A minor is not supposed by law to be possessed of legal discretion ; nor to be so far connusant of the legal character and effect of a contract, as to be bound thereby. If he is not considered capable of discerning the natural and necessary import and consequences of a contract, he cannot be supposed capable of judging of those remote incidents, which are derived not so much from considerations of equity and justice between the parlies, as from more abstruse and deep laid principles of general policy. And if he is not subjected to the usual consequences of a contract, he ought not to be visited, in regard to them, with the vindictive policy of the law. In short, if he is not bound directly and immediately, he cannot be made so by any circuity of reasoning, drawn from any accidental or contingent consequences of his contract.

The mere circumstance that a party executing a receipt or discharge is an infant, is not, in all cases, a sufficient reason to avoid it. There can be no doubt, that such an instrument, executed by him upon a bona fide and sufficient satisfaction of a debt due him, is binding. For this reason, it becomes necessary, in this case, to inquire into the consideration on which the discharge is founded, and the circumstances under which it was given; and, as there was no satisfaction nor payment of the claim, but a discharge or release executed, which can be binding only as a positive contract; and as this contract was entered into under the circumstances mentioned, we are clearly of opinion that he is not [528]*528bound by it; and that it is not a case where the vindictive rule, above alluded to, can properly be applied.

It is contended, however, by the defendant, that, although this release cannot be considered as binding on the plaintiff, as his own act simply, yet, that, having been executed by the guardian ad litem, it is effectual to discharge the claim ; and that the plain-tifl’s remedy, for any injury he may have sustained, is against his guardian. This depends upon the power of the guardian to bind the plaintiff by the release. Admitting, for argument’s sake, that such an instrument may legally be executed by the guardian, as a general rule, yet this rule applies only to bona fide and lawful acts. It cannot apply to fraudulent and unlawful acts, nor to contracts, which, for their illegality, would not be enforced, and which, if executed, are binding on the party only upon the principle that he is particeps criminis. Indeed, an infant may avoid the act of his guardian, if it be in fraud of his rights, or illegal in its nature. — See Rogers et ux. vs. Cruger et al. 7 Johns. Rep. 557. Regarding the release, then, as the act of the gardian, and as illegal in its character, there is no reason why the'plaintiff should be bound by it, as the only ground upon which such a contract is ever held binding, to wit, that the party is particeps criminis, does not exist in the case.

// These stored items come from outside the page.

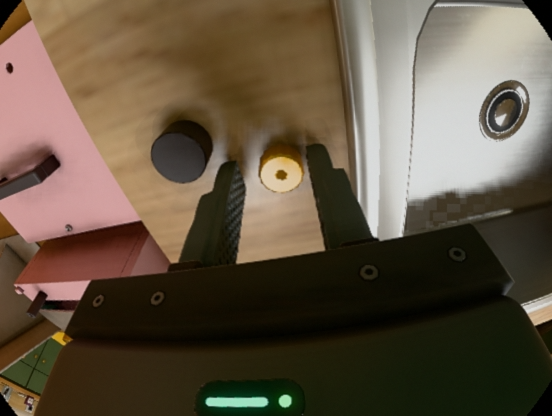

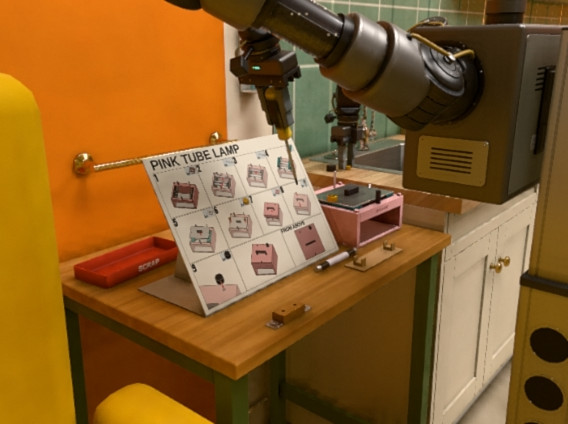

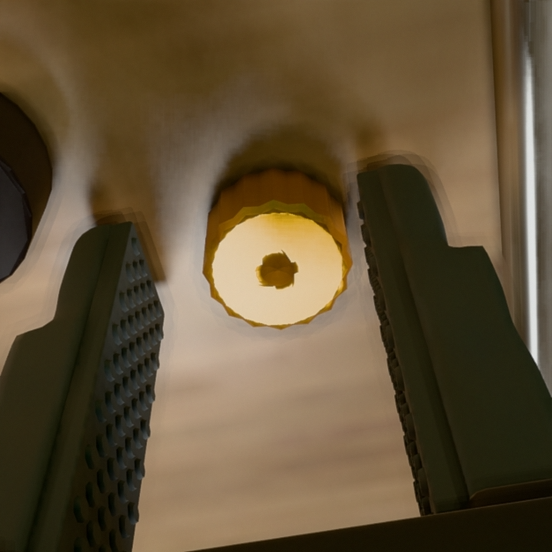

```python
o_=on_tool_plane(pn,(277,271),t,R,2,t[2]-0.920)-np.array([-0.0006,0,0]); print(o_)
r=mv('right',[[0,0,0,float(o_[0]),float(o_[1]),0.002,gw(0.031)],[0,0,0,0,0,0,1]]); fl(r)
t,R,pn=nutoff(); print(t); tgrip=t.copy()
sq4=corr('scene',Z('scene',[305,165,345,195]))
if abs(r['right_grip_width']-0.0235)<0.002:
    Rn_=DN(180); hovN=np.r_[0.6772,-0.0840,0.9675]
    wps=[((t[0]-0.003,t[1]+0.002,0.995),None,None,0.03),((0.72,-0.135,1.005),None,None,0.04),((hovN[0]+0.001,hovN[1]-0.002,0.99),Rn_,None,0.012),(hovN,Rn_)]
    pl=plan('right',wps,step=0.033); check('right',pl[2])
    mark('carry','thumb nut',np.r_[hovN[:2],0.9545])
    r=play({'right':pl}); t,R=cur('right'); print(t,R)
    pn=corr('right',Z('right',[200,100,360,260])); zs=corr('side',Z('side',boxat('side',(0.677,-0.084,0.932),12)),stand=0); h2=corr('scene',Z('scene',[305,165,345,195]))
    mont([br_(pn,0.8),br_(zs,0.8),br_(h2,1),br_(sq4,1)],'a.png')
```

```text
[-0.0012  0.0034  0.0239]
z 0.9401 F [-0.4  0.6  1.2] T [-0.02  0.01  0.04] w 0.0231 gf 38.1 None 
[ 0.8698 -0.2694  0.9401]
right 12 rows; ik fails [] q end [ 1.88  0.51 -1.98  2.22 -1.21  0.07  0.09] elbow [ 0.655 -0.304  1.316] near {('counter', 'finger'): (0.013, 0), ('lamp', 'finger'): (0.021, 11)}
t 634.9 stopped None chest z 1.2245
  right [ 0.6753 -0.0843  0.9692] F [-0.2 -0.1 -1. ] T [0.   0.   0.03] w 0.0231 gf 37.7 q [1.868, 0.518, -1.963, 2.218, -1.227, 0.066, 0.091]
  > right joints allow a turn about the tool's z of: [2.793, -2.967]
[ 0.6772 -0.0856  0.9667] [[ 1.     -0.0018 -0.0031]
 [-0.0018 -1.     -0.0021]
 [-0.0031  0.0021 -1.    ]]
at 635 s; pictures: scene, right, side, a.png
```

We are, after all, of opinion, that the guardian ad litem had no power to execute the release in question, for the purpose stated in the case. The power of discharging the interest of a witness, in order to render him competent, was never supposed to appertain to the offices of an attorney or other agent for conducting a suit. It is not necessarily involved in an authority to prosecute or defend, The powers of a guardian ad litem, appointed by the court, are analogous to those of an agent or attorney appointed by the party.